He indicated, too, that the ambition surrounding the meeting itself may now have to be downscaled, and picked up at a second gathering, which some are dubbing 'Hong Kong II', sometime during 2006.
The EU has made a proposal that is not seen as far-reaching enough to improve market access to developing nations through reducing agricultural subsidies. At the same time, it wants developing countries to make extensive cuts on import tariffs.
Some 50% of what South Africa farms goes to the EU, while its second-largest market is Africa.
Internationally, the media is indicating that the negotiations are in trouble and seems to be shifting the blame from the shoulders of the EU to developing countries.
The union, he argued, should not expect developing countries to pay for market access by forcing them to reduce their industrial tariffs. The ball, said Carim, is literally in the bloc's court as developing countries still want to see further moves on market access.
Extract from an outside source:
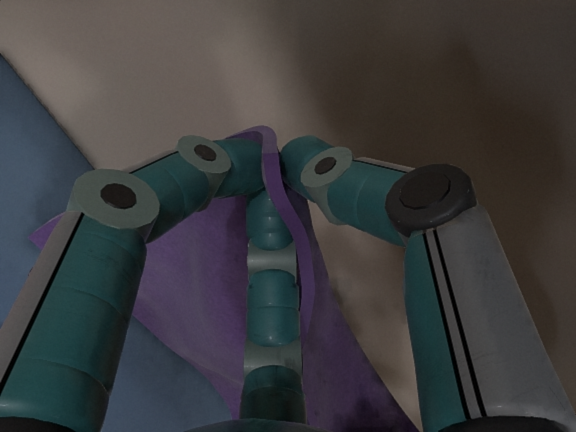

It seems, he said, that a full agreement on modalities will not be reached by the end of this year, yet it is important to keep the process going forward and there seems to be a lack of understanding concerning developing countries' trade interests.
“African countries do not have a common approach to development. Some developed countries have created confusion by reinterpreting Africa's development objectives, and by creating the notion that African countries are not interested in market access as they have preferential trade agreements in place.”
The EU has already made it clear that the latest offer is its final offer, and that it is not budging. As such, it seems highly unlikely that developing countries will achieve their original objectives.
Nevertheless, Carim said, developing countries were determined that the negotiations should not result in the same failure as Cancun: “We are now focusing on managing our expectations, and keeping the negotiation process going.
“Hong Kong will be a milestone and not the end of the road.
“One of the most important lessons we learned from Cancun was that if we allow recrimination and the blame game to poison the atmosphere, it is difficult to relaunch talks.”
In light of recent developments, it is expected that negotiations will intensify next year.
There is much at stake in agricultural negotiations, both for South Africa and the region, commented the floor. It is important to take a regional view and to ensure that the country is better prepared that what it seems to be, added the delegate.
The broad viewpoint is that it seems as if an agreement on modalities is not possible and that Hong Kong will only be a stepping-stone to a new round in 2006.
In fact, it is possible that there may be a Hong Kong two in the middle of next year.
Talks are still going on in earnest but the chairperson of agricultural negotiations is due to release a report in the next day or so.
It is unclear what this report will contain, in what form it will be presented at Hong Kong as and whether talks will continue after its release.
At the beginning of next week Brazil, India, the US and the EU are to meet to discuss agricultural issues.
There are three pillars involved in the agricultural negotiations, with the first being, perhaps, the most contentious.
Market access for developing countries is a sticking point from which the EU, in particular, is not prepared to give any ground.
The second pillar, that of domestic support, is one where developing countries would like to see a substantial reduction in trade-distorting domestic subsidies.
Finally, export subsidies that often are protectionist should be done away with.
Echoing the mood that it seems as if South Africa cannot look forward to an ambitious outcome was AgriSA's Hans van der Merwe.
He added that it is important now is to keep the process on track and keep parties committed to an ambitious outcome at the end of the current Doha round, while, at the same time, balancing agricultural discussions with the other items on the agenda.
There is no doubt that agriculture is important in the lives of millions of South Africans.
SAIIA research fellow Catherine Grant, presenting research compiled by professor Johann Kirsten, pointed out that it was not until the 1990s that South Africa's agricultural sector became liberalised.
Today, it is a dual sector with 87% of land being owned by 45 000 large commercial-scale miners and the remaining amount in the hands of small subsistence farmers.
These 2,5-million households that rely on farming for food and an income are on government's list at the rounds.
Carim affirmed that the government had a strongly developmental approach and wanted to see these farmers 'graduate' to the commercial arena.
The situation in southern Africa, however, is even bleaker.
Some 35% of the regions' gross domestic product depends on agriculture while 70% of southern Africa's people depend on this sector for food or an income, said Oxfam America's David Malungisa.
While South Africa is a net exporter of food products as it is self-sufficient, at household level there are concerns over food security.
Some 1,5-million children have malnutrition indicators.
Recently, trends in the industry in South Africa indicate a move towards more value-added commodities, such as wine.